The multi-cloud is a complex environment. It features disparate providers and terms of service. For this reason, it’s easy for costs to run amok. This is why cloud cost management is so important. Organizations should make it a priority from the word go. At the same time, compromising on critical features, such as monitoring, security, and management, can be problematic. The good news is, there are some reasonable measures you can take to make the most of a multi-cloud investment.
1. Conduct Proper Research
Proper research is key to multi-cloud cost management. Evaluate the needs of the organization against what providers are offering. Understand workload demand patterns so you can attribute costs across providers and leverage on-demand services more effectively. Establish what capabilities you’ll need (third-party services and tools) to accommodate these workloads.
2. Have a Strategy
Put in place a cost management plan. After you’ve evaluated all the options available, pick one with a cloud-native architecture suited for your organization’s workload. Assess your on-premise workloads one by one. Prioritize and move the workloads that are going to yield the biggest benefit for the organization to the cloud.

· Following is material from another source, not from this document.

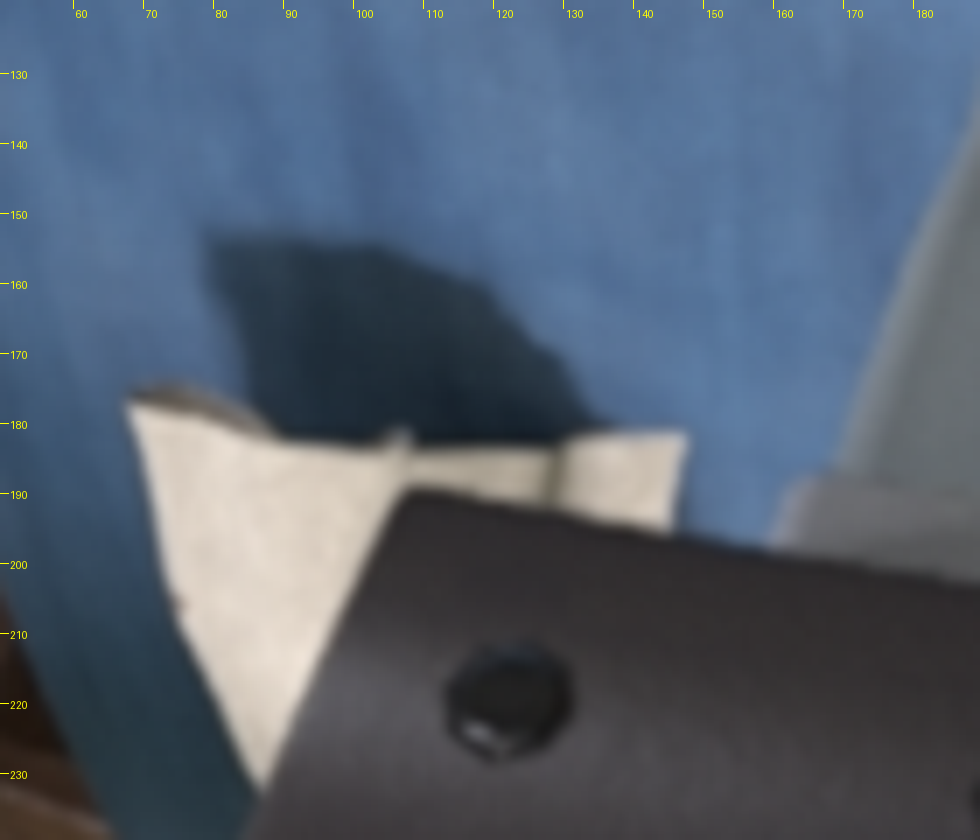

3. Evaluate the Business Needs
Organizations usually deploy application components to several cloud environments depending on business requirements. However, this approach can lead to escalated costs when you ignore the larger, real-world implications. You need to consider application workflows and relationships, along with business needs, to reduce the movement of data across cloud boundaries.
4. Constant Monitoring
Continuously monitor infrastructure usage. This is the best way to ensure resources and money don’t go to waste in a multi-cloud environment. Public cloud platforms allow organizations to ramp up or ramp down resources depending on demand. But organizations can only realize a cost-benefit if they manage utilization effectively.
5. Proper Data Tiering and Classification
Tiering and classification of data is key to managing costs in the multi-cloud. When organizations skip this step, they might have to contend with costly data transfers. This is because data have to move from one platform to another.
Instead of having data replicated across cloud platforms, organizations should segregate it across multi-cloud platforms to serve local systems and applications.
6. Cost Management Is A Long-Term Investment
Managing costs in a multi-cloud environment is a continuous, ongoing process. Taking it as a one-off activity is a recipe for failure. The best course of action is to align cloud costs to the key performance indicators of the business.
7. Have Strong Management
The multi-cloud gives organizations a lot of flexibility in the deployment and support of mission-critical applications. But left unchecked, the costs of a multi-cloud environment can spiral out of control. Many organizations struggle with the management of hidden costs associated with data migration, compute, and storage. Strong management can help organizations to deploy cloud resources in a manner that best suits the business needs.
8. Never Skimp on Security
One mistake that organizations make is to assume that the cloud provider is responsible for the security of their data. It is the responsibility of organizations to implement adequate security measures to safeguard their data and other assets.